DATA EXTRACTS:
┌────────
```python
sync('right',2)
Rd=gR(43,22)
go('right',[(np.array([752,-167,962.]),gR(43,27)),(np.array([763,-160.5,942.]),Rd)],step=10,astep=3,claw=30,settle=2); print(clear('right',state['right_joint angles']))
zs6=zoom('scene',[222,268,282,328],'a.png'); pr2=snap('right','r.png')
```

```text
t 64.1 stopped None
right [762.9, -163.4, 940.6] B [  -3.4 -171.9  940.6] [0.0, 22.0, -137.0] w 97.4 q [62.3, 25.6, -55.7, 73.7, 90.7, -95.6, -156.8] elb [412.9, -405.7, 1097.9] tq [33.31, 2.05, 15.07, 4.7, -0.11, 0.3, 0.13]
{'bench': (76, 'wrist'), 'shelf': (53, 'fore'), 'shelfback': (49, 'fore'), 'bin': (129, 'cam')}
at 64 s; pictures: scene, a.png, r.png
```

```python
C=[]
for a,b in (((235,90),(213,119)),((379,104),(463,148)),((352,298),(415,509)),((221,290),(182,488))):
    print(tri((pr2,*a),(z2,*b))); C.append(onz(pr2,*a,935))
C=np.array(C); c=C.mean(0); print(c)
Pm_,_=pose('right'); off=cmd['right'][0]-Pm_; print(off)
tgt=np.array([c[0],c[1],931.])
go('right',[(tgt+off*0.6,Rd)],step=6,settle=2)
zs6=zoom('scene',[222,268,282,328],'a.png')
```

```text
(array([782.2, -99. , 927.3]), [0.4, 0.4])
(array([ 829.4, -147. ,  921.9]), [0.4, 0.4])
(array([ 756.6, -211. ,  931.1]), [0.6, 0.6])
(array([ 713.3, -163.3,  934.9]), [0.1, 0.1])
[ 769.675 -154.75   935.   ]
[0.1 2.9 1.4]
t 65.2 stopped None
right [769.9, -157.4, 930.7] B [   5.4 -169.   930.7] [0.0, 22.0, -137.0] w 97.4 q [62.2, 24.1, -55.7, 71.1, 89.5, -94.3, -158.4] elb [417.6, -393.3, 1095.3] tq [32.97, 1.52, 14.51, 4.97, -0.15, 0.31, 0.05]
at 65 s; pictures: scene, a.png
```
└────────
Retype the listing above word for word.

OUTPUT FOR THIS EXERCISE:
```python
sync('right',2)
Rd=gR(43,22)
go('right',[(np.array([752,-167,962.]),gR(43,27)),(np.array([763,-160.5,942.]),Rd)],step=10,astep=3,claw=30,settle=2); print(clear('right',state['right_joint angles']))
zs6=zoom('scene',[222,268,282,328],'a.png'); pr2=snap('right','r.png')
```

```text
t 64.1 stopped None
right [762.9, -163.4, 940.6] B [  -3.4 -171.9  940.6] [0.0, 22.0, -137.0] w 97.4 q [62.3, 25.6, -55.7, 73.7, 90.7, -95.6, -156.8] elb [412.9, -405.7, 1097.9] tq [33.31, 2.05, 15.07, 4.7, -0.11, 0.3, 0.13]
{'bench': (76, 'wrist'), 'shelf': (53, 'fore'), 'shelfback': (49, 'fore'), 'bin': (129, 'cam')}
at 64 s; pictures: scene, a.png, r.png
```

```python
C=[]
for a,b in (((235,90),(213,119)),((379,104),(463,148)),((352,298),(415,509)),((221,290),(182,488))):
    print(tri((pr2,*a),(z2,*b))); C.append(onz(pr2,*a,935))
C=np.array(C); c=C.mean(0); print(c)
Pm_,_=pose('right'); off=cmd['right'][0]-Pm_; print(off)
tgt=np.array([c[0],c[1],931.])
go('right',[(tgt+off*0.6,Rd)],step=6,settle=2)
zs6=zoom('scene',[222,268,282,328],'a.png')
```

```text
(array([782.2, -99. , 927.3]), [0.4, 0.4])
(array([ 829.4, -147. ,  921.9]), [0.4, 0.4])
(array([ 756.6, -211. ,  931.1]), [0.6, 0.6])
(array([ 713.3, -163.3,  934.9]), [0.1, 0.1])
[ 769.675 -154.75   935.   ]
[0.1 2.9 1.4]
t 65.2 stopped None
right [769.9, -157.4, 930.7] B [   5.4 -169.   930.7] [0.0, 22.0, -137.0] w 97.4 q [62.2, 24.1, -55.7, 71.1, 89.5, -94.3, -158.4] elb [417.6, -393.3, 1095.3] tq [32.97, 1.52, 14.51, 4.97, -0.15, 0.31, 0.05]
at 65 s; pictures: scene, a.png
```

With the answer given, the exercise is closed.